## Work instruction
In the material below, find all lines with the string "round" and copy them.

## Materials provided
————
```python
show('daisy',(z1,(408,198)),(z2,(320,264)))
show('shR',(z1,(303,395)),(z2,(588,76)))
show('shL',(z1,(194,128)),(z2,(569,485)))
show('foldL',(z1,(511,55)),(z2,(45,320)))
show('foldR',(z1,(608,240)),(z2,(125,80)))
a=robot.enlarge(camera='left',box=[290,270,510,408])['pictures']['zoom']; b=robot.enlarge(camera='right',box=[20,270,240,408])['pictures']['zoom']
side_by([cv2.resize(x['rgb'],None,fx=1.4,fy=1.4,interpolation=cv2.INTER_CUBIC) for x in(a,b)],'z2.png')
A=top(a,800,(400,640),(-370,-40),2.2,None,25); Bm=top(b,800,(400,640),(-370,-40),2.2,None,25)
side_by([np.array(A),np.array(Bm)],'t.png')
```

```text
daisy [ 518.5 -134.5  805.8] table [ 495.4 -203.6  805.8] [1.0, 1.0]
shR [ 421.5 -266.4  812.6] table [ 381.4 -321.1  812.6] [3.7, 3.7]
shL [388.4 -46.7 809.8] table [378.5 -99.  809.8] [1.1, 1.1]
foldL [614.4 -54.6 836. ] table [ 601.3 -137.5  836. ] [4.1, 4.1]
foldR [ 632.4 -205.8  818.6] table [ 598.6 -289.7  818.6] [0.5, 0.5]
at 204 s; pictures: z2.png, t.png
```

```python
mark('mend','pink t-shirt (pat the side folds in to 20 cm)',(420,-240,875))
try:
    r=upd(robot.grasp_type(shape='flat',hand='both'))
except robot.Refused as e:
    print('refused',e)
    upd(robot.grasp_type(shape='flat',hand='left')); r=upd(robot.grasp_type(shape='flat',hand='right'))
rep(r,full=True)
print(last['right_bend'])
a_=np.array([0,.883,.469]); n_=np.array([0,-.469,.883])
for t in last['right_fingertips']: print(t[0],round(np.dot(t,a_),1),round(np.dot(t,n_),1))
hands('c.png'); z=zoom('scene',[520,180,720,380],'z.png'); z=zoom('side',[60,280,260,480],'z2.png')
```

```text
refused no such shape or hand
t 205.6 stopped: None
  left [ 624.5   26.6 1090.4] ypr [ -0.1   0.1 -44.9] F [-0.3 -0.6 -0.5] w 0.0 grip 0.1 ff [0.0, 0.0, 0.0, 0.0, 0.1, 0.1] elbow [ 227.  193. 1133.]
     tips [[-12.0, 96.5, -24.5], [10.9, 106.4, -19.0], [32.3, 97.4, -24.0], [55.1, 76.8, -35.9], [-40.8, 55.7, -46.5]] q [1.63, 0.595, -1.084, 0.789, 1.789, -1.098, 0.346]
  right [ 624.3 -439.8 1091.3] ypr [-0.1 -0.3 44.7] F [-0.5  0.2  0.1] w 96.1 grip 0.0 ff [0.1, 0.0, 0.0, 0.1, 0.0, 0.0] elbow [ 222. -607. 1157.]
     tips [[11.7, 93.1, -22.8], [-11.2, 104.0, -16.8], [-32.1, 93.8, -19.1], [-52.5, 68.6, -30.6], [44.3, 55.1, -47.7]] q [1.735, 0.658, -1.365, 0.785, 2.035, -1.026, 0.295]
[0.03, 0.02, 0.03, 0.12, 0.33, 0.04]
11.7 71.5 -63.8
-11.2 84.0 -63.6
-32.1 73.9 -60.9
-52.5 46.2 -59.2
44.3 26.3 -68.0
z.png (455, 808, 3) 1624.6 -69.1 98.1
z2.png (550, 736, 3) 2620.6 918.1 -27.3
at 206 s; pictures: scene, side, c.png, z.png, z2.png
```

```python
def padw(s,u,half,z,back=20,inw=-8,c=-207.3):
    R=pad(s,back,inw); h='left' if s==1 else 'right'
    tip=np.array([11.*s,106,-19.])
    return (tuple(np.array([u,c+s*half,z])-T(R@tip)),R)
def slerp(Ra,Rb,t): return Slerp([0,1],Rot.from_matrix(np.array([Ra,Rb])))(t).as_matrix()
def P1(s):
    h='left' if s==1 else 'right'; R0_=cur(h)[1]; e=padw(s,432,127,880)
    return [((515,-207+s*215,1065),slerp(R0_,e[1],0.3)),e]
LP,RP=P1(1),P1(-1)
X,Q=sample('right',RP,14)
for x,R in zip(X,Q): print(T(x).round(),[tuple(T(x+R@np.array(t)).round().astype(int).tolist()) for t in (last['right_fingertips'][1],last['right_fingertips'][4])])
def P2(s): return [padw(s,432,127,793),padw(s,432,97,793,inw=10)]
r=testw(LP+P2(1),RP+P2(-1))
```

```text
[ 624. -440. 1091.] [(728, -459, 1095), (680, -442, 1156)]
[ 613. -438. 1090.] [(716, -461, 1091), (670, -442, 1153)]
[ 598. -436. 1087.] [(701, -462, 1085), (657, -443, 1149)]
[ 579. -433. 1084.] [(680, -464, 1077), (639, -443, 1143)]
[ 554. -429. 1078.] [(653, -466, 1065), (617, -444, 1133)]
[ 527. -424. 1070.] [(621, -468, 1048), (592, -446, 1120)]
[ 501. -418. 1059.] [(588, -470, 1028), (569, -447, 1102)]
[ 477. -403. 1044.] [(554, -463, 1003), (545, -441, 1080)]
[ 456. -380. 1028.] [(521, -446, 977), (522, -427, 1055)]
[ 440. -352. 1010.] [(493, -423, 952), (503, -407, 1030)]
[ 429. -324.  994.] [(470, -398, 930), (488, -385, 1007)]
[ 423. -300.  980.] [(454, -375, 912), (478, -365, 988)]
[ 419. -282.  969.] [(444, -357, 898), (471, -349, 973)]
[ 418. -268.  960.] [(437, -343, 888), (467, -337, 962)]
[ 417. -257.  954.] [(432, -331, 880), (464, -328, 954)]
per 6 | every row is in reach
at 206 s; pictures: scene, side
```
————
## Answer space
for t in last['right_fingertips']: print(t[0],round(np.dot(t,a_),1),round(np.dot(t,n_),1))
for x,R in zip(X,Q): print(T(x).round(),[tuple(T(x+R@np.array(t)).round().astype(int).tolist()) for t in (last['right_fingertips'][1],last['right_fingertips'][4])])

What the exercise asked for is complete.